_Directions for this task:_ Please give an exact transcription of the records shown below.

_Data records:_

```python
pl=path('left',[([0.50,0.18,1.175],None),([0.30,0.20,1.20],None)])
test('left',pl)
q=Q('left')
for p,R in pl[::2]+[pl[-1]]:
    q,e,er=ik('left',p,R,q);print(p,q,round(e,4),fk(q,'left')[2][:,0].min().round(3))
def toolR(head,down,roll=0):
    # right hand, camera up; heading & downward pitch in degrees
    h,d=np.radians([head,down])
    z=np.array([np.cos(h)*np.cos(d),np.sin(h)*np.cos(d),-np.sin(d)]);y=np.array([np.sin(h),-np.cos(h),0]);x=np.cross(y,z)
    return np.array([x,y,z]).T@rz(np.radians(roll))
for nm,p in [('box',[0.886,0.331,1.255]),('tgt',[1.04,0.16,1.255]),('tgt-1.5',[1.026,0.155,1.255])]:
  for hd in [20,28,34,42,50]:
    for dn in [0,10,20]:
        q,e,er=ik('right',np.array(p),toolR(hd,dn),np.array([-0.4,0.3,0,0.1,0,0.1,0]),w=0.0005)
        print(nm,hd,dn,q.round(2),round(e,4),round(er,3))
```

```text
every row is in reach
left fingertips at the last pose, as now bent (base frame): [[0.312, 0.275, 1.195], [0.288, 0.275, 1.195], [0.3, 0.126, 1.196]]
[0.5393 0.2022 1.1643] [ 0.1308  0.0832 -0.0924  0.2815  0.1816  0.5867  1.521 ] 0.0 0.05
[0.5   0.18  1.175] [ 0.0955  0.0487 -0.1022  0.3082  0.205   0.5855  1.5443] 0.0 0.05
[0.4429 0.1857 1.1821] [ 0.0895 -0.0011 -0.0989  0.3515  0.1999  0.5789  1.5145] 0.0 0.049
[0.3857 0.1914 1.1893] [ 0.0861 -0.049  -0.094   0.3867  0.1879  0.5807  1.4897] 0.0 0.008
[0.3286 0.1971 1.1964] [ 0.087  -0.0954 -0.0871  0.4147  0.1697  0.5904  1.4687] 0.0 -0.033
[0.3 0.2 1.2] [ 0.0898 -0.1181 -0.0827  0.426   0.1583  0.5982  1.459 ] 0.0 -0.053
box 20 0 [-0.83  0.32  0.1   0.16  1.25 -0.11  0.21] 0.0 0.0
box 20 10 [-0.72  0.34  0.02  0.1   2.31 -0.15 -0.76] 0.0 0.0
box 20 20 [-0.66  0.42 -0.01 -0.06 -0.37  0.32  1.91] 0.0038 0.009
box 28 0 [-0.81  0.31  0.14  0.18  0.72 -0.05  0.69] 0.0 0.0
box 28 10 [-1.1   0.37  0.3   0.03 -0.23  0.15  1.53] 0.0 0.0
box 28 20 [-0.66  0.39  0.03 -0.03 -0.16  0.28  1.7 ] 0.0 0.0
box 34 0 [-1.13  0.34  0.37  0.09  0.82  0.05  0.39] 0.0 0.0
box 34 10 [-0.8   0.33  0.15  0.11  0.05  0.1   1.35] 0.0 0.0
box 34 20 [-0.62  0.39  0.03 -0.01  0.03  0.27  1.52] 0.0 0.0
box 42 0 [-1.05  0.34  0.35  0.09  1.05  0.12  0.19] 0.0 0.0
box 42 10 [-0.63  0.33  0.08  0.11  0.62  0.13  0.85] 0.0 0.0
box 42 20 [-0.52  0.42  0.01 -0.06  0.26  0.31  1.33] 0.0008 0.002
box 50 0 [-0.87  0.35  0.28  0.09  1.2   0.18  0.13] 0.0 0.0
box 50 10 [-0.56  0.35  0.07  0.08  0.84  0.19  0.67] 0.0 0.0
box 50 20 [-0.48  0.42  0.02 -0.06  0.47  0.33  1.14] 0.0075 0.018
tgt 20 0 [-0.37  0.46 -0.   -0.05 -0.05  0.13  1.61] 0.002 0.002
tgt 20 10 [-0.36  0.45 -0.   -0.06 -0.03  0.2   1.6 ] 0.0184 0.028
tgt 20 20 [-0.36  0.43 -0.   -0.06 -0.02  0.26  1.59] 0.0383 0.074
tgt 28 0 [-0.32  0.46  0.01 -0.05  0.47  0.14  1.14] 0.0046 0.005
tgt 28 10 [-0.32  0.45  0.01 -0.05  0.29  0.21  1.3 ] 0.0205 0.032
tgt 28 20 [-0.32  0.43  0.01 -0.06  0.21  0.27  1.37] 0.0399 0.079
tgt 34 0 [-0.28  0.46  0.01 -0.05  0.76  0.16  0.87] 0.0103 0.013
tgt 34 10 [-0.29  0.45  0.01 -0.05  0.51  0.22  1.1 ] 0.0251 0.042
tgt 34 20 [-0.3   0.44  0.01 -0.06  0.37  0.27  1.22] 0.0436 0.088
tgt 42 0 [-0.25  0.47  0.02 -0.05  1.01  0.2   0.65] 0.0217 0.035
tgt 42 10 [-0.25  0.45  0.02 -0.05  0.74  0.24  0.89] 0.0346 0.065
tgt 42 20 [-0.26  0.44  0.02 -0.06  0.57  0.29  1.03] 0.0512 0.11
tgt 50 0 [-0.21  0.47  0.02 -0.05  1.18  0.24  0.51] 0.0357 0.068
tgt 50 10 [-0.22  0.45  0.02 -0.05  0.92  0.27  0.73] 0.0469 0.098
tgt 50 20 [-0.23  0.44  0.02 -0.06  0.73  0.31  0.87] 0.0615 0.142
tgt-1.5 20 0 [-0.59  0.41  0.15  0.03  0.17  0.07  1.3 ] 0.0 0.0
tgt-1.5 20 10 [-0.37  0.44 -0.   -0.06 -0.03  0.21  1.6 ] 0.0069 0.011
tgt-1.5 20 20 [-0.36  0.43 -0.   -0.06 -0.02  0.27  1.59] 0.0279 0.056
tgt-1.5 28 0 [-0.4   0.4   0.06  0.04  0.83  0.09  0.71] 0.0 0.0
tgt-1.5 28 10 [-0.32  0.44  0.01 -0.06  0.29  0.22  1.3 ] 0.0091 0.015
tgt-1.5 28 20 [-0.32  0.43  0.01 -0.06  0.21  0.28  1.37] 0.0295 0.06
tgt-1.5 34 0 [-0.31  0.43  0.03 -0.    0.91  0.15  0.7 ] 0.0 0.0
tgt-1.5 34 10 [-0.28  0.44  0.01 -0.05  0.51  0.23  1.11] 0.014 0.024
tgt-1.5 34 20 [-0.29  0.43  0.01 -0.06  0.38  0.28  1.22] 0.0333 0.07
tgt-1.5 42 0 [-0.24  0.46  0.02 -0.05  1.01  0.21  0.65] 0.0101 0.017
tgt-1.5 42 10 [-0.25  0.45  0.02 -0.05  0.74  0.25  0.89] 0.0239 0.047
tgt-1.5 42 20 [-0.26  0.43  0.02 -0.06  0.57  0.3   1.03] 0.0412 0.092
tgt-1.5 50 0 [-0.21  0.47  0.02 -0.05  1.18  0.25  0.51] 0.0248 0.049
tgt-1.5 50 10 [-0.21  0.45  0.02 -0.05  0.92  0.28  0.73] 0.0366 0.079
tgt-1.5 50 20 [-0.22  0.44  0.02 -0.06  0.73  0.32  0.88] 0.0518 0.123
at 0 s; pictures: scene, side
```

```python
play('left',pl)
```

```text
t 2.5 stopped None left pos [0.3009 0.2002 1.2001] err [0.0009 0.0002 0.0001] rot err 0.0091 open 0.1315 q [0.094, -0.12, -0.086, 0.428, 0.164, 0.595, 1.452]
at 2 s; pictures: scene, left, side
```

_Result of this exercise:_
```python
pl=path('left',[([0.50,0.18,1.175],None),([0.30,0.20,1.20],None)])
test('left',pl)
q=Q('left')
for p,R in pl[::2]+[pl[-1]]:
    q,e,er=ik('left',p,R,q);print(p,q,round(e,4),fk(q,'left')[2][:,0].min().round(3))
def toolR(head,down,roll=0):
    # right hand, camera up; heading & downward pitch in degrees
    h,d=np.radians([head,down])
    z=np.array([np.cos(h)*np.cos(d),np.sin(h)*np.cos(d),-np.sin(d)]);y=np.array([np.sin(h),-np.cos(h),0]);x=np.cross(y,z)
    return np.array([x,y,z]).T@rz(np.radians(roll))
for nm,p in [('box',[0.886,0.331,1.255]),('tgt',[1.04,0.16,1.255]),('tgt-1.5',[1.026,0.155,1.255])]:
  for hd in [20,28,34,42,50]:
    for dn in [0,10,20]:
        q,e,er=ik('right',np.array(p),toolR(hd,dn),np.array([-0.4,0.3,0,0.1,0,0.1,0]),w=0.0005)
        print(nm,hd,dn,q.round(2),round(e,4),round(er,3))
```

```text
every row is in reach
left fingertips at the last pose, as now bent (base frame): [[0.312, 0.275, 1.195], [0.288, 0.275, 1.195], [0.3, 0.126, 1.196]]
[0.5393 0.2022 1.1643] [ 0.1308  0.0832 -0.0924  0.2815  0.1816  0.5867  1.521 ] 0.0 0.05
[0.5   0.18  1.175] [ 0.0955  0.0487 -0.1022  0.3082  0.205   0.5855  1.5443] 0.0 0.05
[0.4429 0.1857 1.1821] [ 0.0895 -0.0011 -0.0989  0.3515  0.1999  0.5789  1.5145] 0.0 0.049
[0.3857 0.1914 1.1893] [ 0.0861 -0.049  -0.094   0.3867  0.1879  0.5807  1.4897] 0.0 0.008
[0.3286 0.1971 1.1964] [ 0.087  -0.0954 -0.0871  0.4147  0.1697  0.5904  1.4687] 0.0 -0.033
[0.3 0.2 1.2] [ 0.0898 -0.1181 -0.0827  0.426   0.1583  0.5982  1.459 ] 0.0 -0.053
box 20 0 [-0.83  0.32  0.1   0.16  1.25 -0.11  0.21] 0.0 0.0
box 20 10 [-0.72  0.34  0.02  0.1   2.31 -0.15 -0.76] 0.0 0.0
box 20 20 [-0.66  0.42 -0.01 -0.06 -0.37  0.32  1.91] 0.0038 0.009
box 28 0 [-0.81  0.31  0.14  0.18  0.72 -0.05  0.69] 0.0 0.0
box 28 10 [-1.1   0.37  0.3   0.03 -0.23  0.15  1.53] 0.0 0.0
box 28 20 [-0.66  0.39  0.03 -0.03 -0.16  0.28  1.7 ] 0.0 0.0
box 34 0 [-1.13  0.34  0.37  0.09  0.82  0.05  0.39] 0.0 0.0
box 34 10 [-0.8   0.33  0.15  0.11  0.05  0.1   1.35] 0.0 0.0
box 34 20 [-0.62  0.39  0.03 -0.01  0.03  0.27  1.52] 0.0 0.0
box 42 0 [-1.05  0.34  0.35  0.09  1.05  0.12  0.19] 0.0 0.0
box 42 10 [-0.63  0.33  0.08  0.11  0.62  0.13  0.85] 0.0 0.0
box 42 20 [-0.52  0.42  0.01 -0.06  0.26  0.31  1.33] 0.0008 0.002
box 50 0 [-0.87  0.35  0.28  0.09  1.2   0.18  0.13] 0.0 0.0
box 50 10 [-0.56  0.35  0.07  0.08  0.84  0.19  0.67] 0.0 0.0
box 50 20 [-0.48  0.42  0.02 -0.06  0.47  0.33  1.14] 0.0075 0.018
tgt 20 0 [-0.37  0.46 -0.   -0.05 -0.05  0.13  1.61] 0.002 0.002
tgt 20 10 [-0.36  0.45 -0.   -0.06 -0.03  0.2   1.6 ] 0.0184 0.028
tgt 20 20 [-0.36  0.43 -0.   -0.06 -0.02  0.26  1.59] 0.0383 0.074
tgt 28 0 [-0.32  0.46  0.01 -0.05  0.47  0.14  1.14] 0.0046 0.005
tgt 28 10 [-0.32  0.45  0.01 -0.05  0.29  0.21  1.3 ] 0.0205 0.032
tgt 28 20 [-0.32  0.43  0.01 -0.06  0.21  0.27  1.37] 0.0399 0.079
tgt 34 0 [-0.28  0.46  0.01 -0.05  0.76  0.16  0.87] 0.0103 0.013
tgt 34 10 [-0.29  0.45  0.01 -0.05  0.51  0.22  1.1 ] 0.0251 0.042
tgt 34 20 [-0.3   0.44  0.01 -0.06  0.37  0.27  1.22] 0.0436 0.088
tgt 42 0 [-0.25  0.47  0.02 -0.05  1.01  0.2   0.65] 0.0217 0.035
tgt 42 10 [-0.25  0.45  0.02 -0.05  0.74  0.24  0.89] 0.0346 0.065
tgt 42 20 [-0.26  0.44  0.02 -0.06  0.57  0.29  1.03] 0.0512 0.11
tgt 50 0 [-0.21  0.47  0.02 -0.05  1.18  0.24  0.51] 0.0357 0.068
tgt 50 10 [-0.22  0.45  0.02 -0.05  0.92  0.27  0.73] 0.0469 0.098
tgt 50 20 [-0.23  0.44  0.02 -0.06  0.73  0.31  0.87] 0.0615 0.142
tgt-1.5 20 0 [-0.59  0.41  0.15  0.03  0.17  0.07  1.3 ] 0.0 0.0
tgt-1.5 20 10 [-0.37  0.44 -0.   -0.06 -0.03  0.21  1.6 ] 0.0069 0.011
tgt-1.5 20 20 [-0.36  0.43 -0.   -0.06 -0.02  0.27  1.59] 0.0279 0.056
tgt-1.5 28 0 [-0.4   0.4   0.06  0.04  0.83  0.09  0.71] 0.0 0.0
tgt-1.5 28 10 [-0.32  0.44  0.01 -0.06  0.29  0.22  1.3 ] 0.0091 0.015
tgt-1.5 28 20 [-0.32  0.43  0.01 -0.06  0.21  0.28  1.37] 0.0295 0.06
tgt-1.5 34 0 [-0.31  0.43  0.03 -0.    0.91  0.15  0.7 ] 0.0 0.0
tgt-1.5 34 10 [-0.28  0.44  0.01 -0.05  0.51  0.23  1.11] 0.014 0.024
tgt-1.5 34 20 [-0.29  0.43  0.01 -0.06  0.38  0.28  1.22] 0.0333 0.07
tgt-1.5 42 0 [-0.24  0.46  0.02 -0.05  1.01  0.21  0.65] 0.0101 0.017
tgt-1.5 42 10 [-0.25  0.45  0.02 -0.05  0.74  0.25  0.89] 0.0239 0.047
tgt-1.5 42 20 [-0.26  0.43  0.02 -0.06  0.57  0.3   1.03] 0.0412 0.092
tgt-1.5 50 0 [-0.21  0.47  0.02 -0.05  1.18  0.25  0.51] 0.0248 0.049
tgt-1.5 50 10 [-0.21  0.45  0.02 -0.05  0.92  0.28  0.73] 0.0366 0.079
tgt-1.5 50 20 [-0.22  0.44  0.02 -0.06  0.73  0.32  0.88] 0.0518 0.123
at 0 s; pictures: scene, side
```

```python
play('left',pl)
```

```text
t 2.5 stopped None left pos [0.3009 0.2002 1.2001] err [0.0009 0.0002 0.0001] rot err 0.0091 open 0.1315 q [0.094, -0.12, -0.086, 0.428, 0.164, 0.595, 1.452]
at 2 s; pictures: scene, left, side
```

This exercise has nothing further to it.